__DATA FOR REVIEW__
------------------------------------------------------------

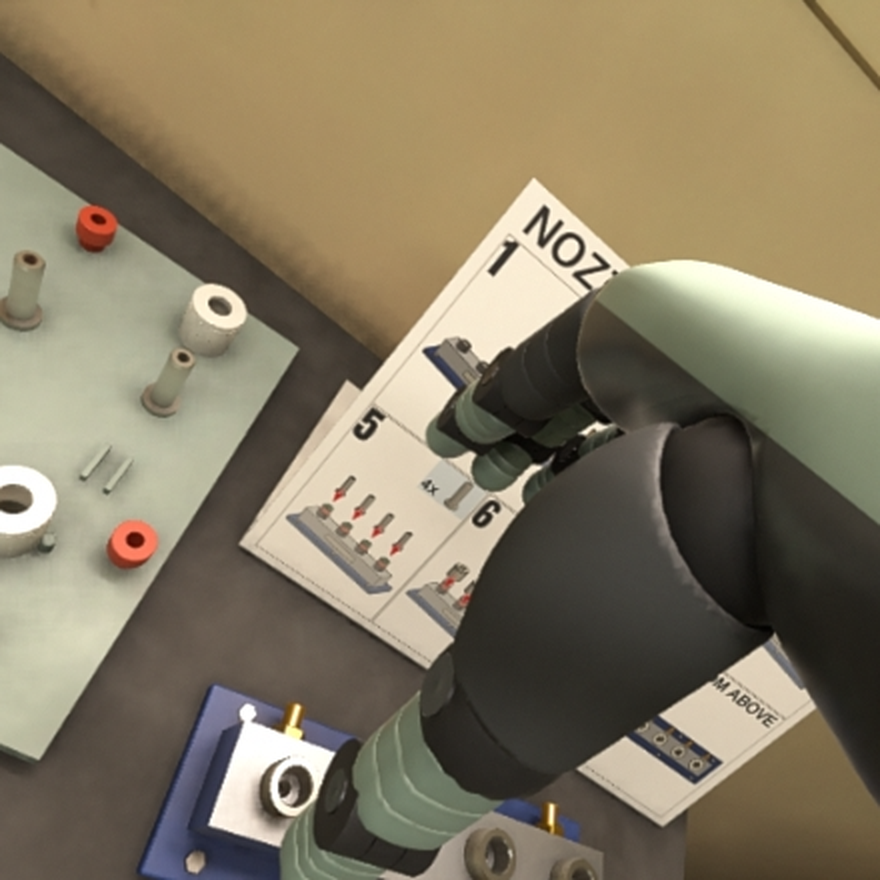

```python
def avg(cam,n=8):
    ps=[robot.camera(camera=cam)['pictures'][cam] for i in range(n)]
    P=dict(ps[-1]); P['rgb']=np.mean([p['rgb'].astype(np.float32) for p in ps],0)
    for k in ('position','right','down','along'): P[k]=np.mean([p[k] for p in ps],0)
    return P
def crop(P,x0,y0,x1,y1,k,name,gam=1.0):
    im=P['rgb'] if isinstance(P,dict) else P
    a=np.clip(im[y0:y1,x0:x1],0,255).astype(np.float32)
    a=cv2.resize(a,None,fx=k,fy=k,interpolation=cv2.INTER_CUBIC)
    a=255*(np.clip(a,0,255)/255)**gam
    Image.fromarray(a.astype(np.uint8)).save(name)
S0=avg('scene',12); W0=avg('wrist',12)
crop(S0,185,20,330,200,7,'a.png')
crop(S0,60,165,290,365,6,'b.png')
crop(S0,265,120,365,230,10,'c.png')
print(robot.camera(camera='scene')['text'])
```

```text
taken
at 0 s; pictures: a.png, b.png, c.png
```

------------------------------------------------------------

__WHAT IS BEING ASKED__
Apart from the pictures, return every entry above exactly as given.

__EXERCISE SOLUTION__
```python
def avg(cam,n=8):
    ps=[robot.camera(camera=cam)['pictures'][cam] for i in range(n)]
    P=dict(ps[-1]); P['rgb']=np.mean([p['rgb'].astype(np.float32) for p in ps],0)
    for k in ('position','right','down','along'): P[k]=np.mean([p[k] for p in ps],0)
    return P
def crop(P,x0,y0,x1,y1,k,name,gam=1.0):
    im=P['rgb'] if isinstance(P,dict) else P
    a=np.clip(im[y0:y1,x0:x1],0,255).astype(np.float32)
    a=cv2.resize(a,None,fx=k,fy=k,interpolation=cv2.INTER_CUBIC)
    a=255*(np.clip(a,0,255)/255)**gam
    Image.fromarray(a.astype(np.uint8)).save(name)
S0=avg('scene',12); W0=avg('wrist',12)
crop(S0,185,20,330,200,7,'a.png')
crop(S0,60,165,290,365,6,'b.png')
crop(S0,265,120,365,230,10,'c.png')
print(robot.camera(camera='scene')['text'])
```

```text
taken
at 0 s; pictures: a.png, b.png, c.png
```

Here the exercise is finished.